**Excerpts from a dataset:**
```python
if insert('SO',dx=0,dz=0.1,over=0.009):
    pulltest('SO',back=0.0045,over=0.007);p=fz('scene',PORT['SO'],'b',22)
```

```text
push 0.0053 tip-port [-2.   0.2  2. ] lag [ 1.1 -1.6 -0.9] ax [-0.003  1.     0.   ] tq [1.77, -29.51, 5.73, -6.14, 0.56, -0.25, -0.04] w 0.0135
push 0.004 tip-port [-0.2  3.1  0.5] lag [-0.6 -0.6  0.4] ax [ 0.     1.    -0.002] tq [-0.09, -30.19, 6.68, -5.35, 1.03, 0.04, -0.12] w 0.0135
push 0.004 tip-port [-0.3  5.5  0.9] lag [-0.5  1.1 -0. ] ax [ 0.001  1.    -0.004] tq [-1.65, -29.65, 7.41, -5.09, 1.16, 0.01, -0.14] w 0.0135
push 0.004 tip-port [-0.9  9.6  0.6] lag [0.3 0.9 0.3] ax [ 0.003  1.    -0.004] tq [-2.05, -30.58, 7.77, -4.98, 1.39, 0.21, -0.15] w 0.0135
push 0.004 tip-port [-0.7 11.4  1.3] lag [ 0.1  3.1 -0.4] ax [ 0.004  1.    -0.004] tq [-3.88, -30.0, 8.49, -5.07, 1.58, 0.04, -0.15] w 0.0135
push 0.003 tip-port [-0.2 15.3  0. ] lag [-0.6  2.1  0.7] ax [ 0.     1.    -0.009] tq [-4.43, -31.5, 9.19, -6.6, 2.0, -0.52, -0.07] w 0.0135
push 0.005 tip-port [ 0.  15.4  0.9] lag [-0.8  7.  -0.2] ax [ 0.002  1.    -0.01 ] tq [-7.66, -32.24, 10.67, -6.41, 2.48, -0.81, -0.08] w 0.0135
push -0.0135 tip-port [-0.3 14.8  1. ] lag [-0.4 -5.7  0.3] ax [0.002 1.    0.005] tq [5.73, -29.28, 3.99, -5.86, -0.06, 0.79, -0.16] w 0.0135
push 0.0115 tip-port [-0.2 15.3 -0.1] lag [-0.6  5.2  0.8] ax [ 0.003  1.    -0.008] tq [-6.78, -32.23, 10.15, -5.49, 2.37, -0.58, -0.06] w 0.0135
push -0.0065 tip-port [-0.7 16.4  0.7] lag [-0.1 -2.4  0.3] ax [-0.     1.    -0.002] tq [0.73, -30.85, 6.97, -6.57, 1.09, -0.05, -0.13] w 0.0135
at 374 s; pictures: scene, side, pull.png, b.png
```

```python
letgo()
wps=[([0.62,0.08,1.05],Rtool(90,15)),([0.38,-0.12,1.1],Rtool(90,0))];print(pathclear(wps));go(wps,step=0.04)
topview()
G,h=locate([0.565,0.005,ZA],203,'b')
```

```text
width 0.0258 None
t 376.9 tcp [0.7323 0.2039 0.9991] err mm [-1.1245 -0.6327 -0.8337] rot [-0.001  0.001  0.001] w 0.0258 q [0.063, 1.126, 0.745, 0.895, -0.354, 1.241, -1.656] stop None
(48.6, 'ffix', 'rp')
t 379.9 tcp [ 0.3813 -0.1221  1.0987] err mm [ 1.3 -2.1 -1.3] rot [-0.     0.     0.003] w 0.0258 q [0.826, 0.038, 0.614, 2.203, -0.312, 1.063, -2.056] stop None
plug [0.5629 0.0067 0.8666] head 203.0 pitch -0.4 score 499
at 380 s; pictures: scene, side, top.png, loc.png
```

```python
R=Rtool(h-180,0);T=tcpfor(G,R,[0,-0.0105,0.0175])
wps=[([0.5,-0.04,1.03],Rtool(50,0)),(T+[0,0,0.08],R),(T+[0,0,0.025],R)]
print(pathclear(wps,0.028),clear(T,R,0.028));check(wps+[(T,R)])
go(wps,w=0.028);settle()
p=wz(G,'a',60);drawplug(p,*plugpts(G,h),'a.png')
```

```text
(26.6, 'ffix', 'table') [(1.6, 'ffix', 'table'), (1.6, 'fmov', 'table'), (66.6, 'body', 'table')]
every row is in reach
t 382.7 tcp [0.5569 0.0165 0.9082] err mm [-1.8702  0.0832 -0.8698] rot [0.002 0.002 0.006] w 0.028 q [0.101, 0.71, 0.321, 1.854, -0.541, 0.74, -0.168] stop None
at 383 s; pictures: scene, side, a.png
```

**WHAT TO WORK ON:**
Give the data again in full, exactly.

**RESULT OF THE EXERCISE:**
```python
if insert('SO',dx=0,dz=0.1,over=0.009):
    pulltest('SO',back=0.0045,over=0.007);p=fz('scene',PORT['SO'],'b',22)
```

```text
push 0.0053 tip-port [-2.   0.2  2. ] lag [ 1.1 -1.6 -0.9] ax [-0.003  1.     0.   ] tq [1.77, -29.51, 5.73, -6.14, 0.56, -0.25, -0.04] w 0.0135
push 0.004 tip-port [-0.2  3.1  0.5] lag [-0.6 -0.6  0.4] ax [ 0.     1.    -0.002] tq [-0.09, -30.19, 6.68, -5.35, 1.03, 0.04, -0.12] w 0.0135
push 0.004 tip-port [-0.3  5.5  0.9] lag [-0.5  1.1 -0. ] ax [ 0.001  1.    -0.004] tq [-1.65, -29.65, 7.41, -5.09, 1.16, 0.01, -0.14] w 0.0135
push 0.004 tip-port [-0.9  9.6  0.6] lag [0.3 0.9 0.3] ax [ 0.003  1.    -0.004] tq [-2.05, -30.58, 7.77, -4.98, 1.39, 0.21, -0.15] w 0.0135
push 0.004 tip-port [-0.7 11.4  1.3] lag [ 0.1  3.1 -0.4] ax [ 0.004  1.    -0.004] tq [-3.88, -30.0, 8.49, -5.07, 1.58, 0.04, -0.15] w 0.0135
push 0.003 tip-port [-0.2 15.3  0. ] lag [-0.6  2.1  0.7] ax [ 0.     1.    -0.009] tq [-4.43, -31.5, 9.19, -6.6, 2.0, -0.52, -0.07] w 0.0135
push 0.005 tip-port [ 0.  15.4  0.9] lag [-0.8  7.  -0.2] ax [ 0.002  1.    -0.01 ] tq [-7.66, -32.24, 10.67, -6.41, 2.48, -0.81, -0.08] w 0.0135
push -0.0135 tip-port [-0.3 14.8  1. ] lag [-0.4 -5.7  0.3] ax [0.002 1.    0.005] tq [5.73, -29.28, 3.99, -5.86, -0.06, 0.79, -0.16] w 0.0135
push 0.0115 tip-port [-0.2 15.3 -0.1] lag [-0.6  5.2  0.8] ax [ 0.003  1.    -0.008] tq [-6.78, -32.23, 10.15, -5.49, 2.37, -0.58, -0.06] w 0.0135
push -0.0065 tip-port [-0.7 16.4  0.7] lag [-0.1 -2.4  0.3] ax [-0.     1.    -0.002] tq [0.73, -30.85, 6.97, -6.57, 1.09, -0.05, -0.13] w 0.0135
at 374 s; pictures: scene, side, pull.png, b.png
```

```python
letgo()
wps=[([0.62,0.08,1.05],Rtool(90,15)),([0.38,-0.12,1.1],Rtool(90,0))];print(pathclear(wps));go(wps,step=0.04)
topview()
G,h=locate([0.565,0.005,ZA],203,'b')
```

```text
width 0.0258 None
t 376.9 tcp [0.7323 0.2039 0.9991] err mm [-1.1245 -0.6327 -0.8337] rot [-0.001  0.001  0.001] w 0.0258 q [0.063, 1.126, 0.745, 0.895, -0.354, 1.241, -1.656] stop None
(48.6, 'ffix', 'rp')
t 379.9 tcp [ 0.3813 -0.1221  1.0987] err mm [ 1.3 -2.1 -1.3] rot [-0.     0.     0.003] w 0.0258 q [0.826, 0.038, 0.614, 2.203, -0.312, 1.063, -2.056] stop None
plug [0.5629 0.0067 0.8666] head 203.0 pitch -0.4 score 499
at 380 s; pictures: scene, side, top.png, loc.png
```

```python
R=Rtool(h-180,0);T=tcpfor(G,R,[0,-0.0105,0.0175])
wps=[([0.5,-0.04,1.03],Rtool(50,0)),(T+[0,0,0.08],R),(T+[0,0,0.025],R)]
print(pathclear(wps,0.028),clear(T,R,0.028));check(wps+[(T,R)])
go(wps,w=0.028);settle()
p=wz(G,'a',60);drawplug(p,*plugpts(G,h),'a.png')
```

```text
(26.6, 'ffix', 'table') [(1.6, 'ffix', 'table'), (1.6, 'fmov', 'table'), (66.6, 'body', 'table')]
every row is in reach
t 382.7 tcp [0.5569 0.0165 0.9082] err mm [-1.8702  0.0832 -0.8698] rot [0.002 0.002 0.006] w 0.028 q [0.101, 0.71, 0.321, 1.854, -0.541, 0.74, -0.168] stop None
at 383 s; pictures: scene, side, a.png
```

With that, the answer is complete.